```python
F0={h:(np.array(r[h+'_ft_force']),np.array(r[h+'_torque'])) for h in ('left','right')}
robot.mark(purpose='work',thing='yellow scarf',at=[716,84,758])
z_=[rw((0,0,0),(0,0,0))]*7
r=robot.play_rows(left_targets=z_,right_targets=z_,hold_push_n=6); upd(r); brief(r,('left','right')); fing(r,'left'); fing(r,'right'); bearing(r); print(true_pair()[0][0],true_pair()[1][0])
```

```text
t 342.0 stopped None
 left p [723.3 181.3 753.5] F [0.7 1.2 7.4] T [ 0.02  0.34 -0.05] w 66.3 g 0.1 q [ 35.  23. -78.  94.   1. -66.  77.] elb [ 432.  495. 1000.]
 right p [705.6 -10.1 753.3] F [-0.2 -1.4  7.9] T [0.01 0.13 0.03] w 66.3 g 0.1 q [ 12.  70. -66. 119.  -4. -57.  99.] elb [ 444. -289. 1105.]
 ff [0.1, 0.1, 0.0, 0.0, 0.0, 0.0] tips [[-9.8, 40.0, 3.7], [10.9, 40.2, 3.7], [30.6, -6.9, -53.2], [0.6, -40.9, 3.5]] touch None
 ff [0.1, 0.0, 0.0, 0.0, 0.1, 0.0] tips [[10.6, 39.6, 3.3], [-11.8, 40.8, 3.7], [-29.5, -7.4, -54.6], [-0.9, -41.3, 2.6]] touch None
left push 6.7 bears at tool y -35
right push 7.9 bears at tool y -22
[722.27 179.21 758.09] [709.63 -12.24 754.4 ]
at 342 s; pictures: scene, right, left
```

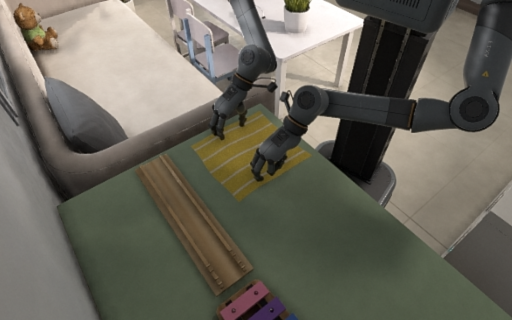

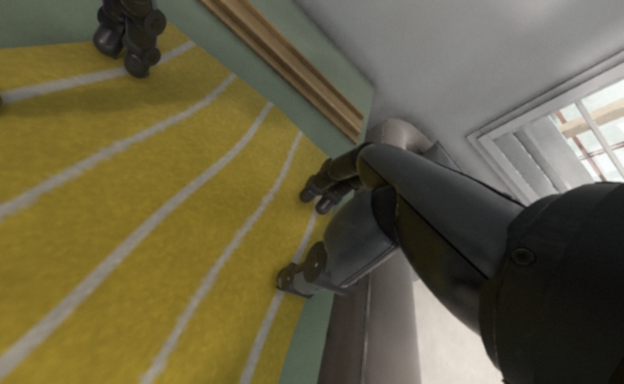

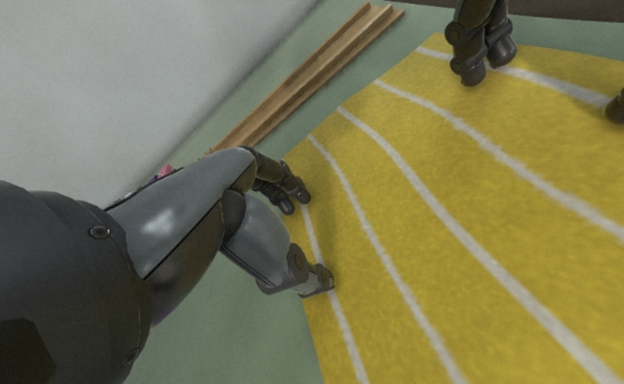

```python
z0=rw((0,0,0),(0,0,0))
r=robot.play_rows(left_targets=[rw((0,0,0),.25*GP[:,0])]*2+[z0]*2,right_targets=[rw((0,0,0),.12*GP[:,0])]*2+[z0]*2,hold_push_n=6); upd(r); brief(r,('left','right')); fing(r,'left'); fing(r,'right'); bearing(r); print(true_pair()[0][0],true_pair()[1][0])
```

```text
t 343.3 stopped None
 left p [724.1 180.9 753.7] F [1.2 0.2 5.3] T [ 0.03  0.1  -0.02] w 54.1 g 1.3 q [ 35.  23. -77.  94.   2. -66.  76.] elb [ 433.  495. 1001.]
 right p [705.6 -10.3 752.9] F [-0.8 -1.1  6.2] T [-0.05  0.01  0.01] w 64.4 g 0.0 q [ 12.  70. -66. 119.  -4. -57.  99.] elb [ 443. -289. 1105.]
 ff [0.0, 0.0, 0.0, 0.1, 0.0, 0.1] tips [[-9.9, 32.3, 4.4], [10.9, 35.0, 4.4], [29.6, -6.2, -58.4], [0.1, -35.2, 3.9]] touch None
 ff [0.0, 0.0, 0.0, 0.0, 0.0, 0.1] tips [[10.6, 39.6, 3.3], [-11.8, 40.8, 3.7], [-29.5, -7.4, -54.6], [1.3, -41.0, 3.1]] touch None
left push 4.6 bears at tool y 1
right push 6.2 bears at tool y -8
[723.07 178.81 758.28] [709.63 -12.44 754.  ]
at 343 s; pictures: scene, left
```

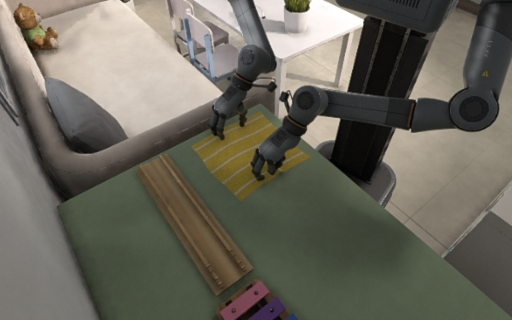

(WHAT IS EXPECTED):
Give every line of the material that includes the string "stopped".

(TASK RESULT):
t 342.0 stopped None
t 343.3 stopped None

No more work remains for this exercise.